If you hear that a movies being presented in IMAX format, would you assume that it was going to be on a really huge screen?
Well, guess what: turns out IMAX is just a brand name and not necessarily a description so fans are being suckered into shelling out extra cash to see movies on screens that are called IMAX but are only slightly larger than a regular screen. (Conical hat tip to AICN.)
Heres a size comparison of standard IMAX screens versus the new tinyfied verisons:
Spread the word cause IMAX really deserves to take a financial hit over this.
There are also differences in terms of where the seats are positioned relative to the screen.
http://rogerebert.suntimes.com/apps/pbcs.dll/article?AID=/20090308/LETTERS/903089997/-1/letters
IMAX is also a film type, one with much better resolution than standard 35mm film, so even displayed on a smaller screen it should look better.
Okay — but the company knows damn well that when a film is advertised as IMAX people are expecting a humongous screen.
It’s as though Kleenex also made sandpaper, so if I offered you Kleenex and then gave you sandpaper I would in some sense be giving you a Kleenex, but …
I am glad to know however that the Lincoln Center IMAX is full sized!

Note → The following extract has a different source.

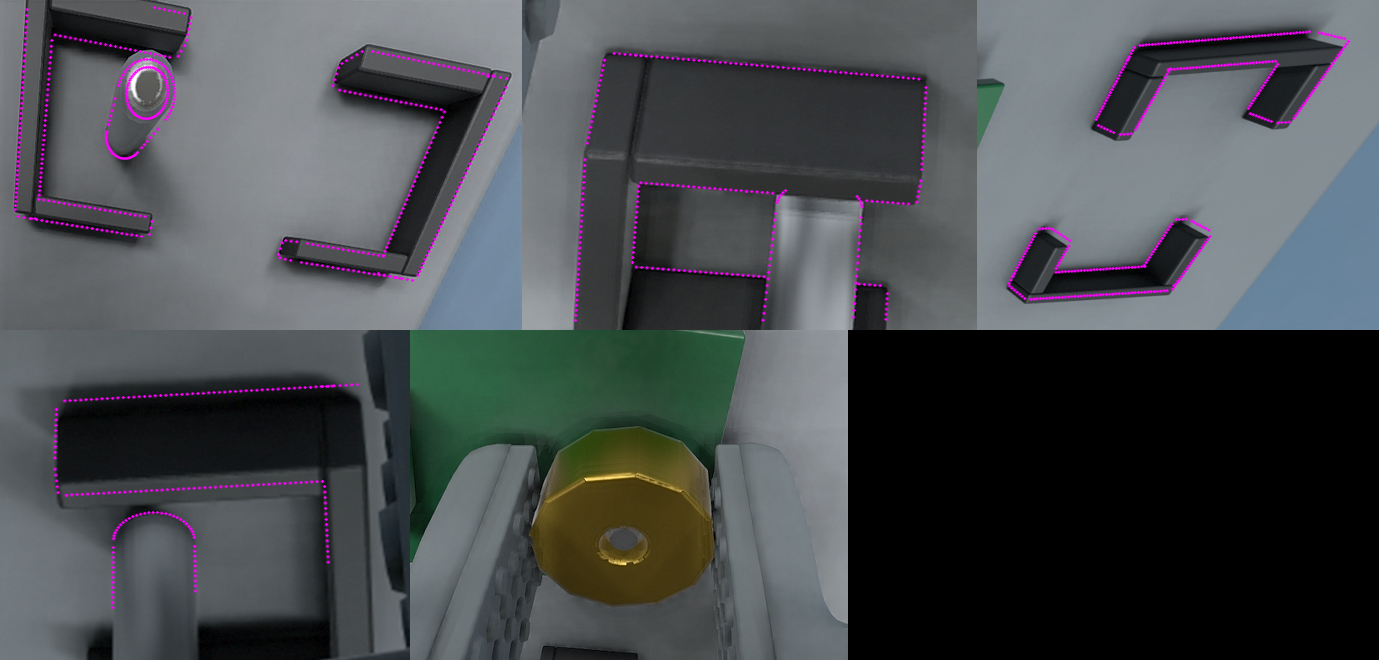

Someone ought to make a website listing where all the real, full-sized IMAX’s are.
Online film critic James Berardinelli devoted a recent column to this issue:
http://www.reelviews.net/reelthoughts.php?identifier=580
I want to see My Dinner With Andre in IMAX and 3D!
I went to see Star Trek yesterday at the real IMAX theater in Manhattan. I probably would’ve ended up scammed as AMC 25 had I not been a regular reader of this blog and looked for the one on 1998 Broadway.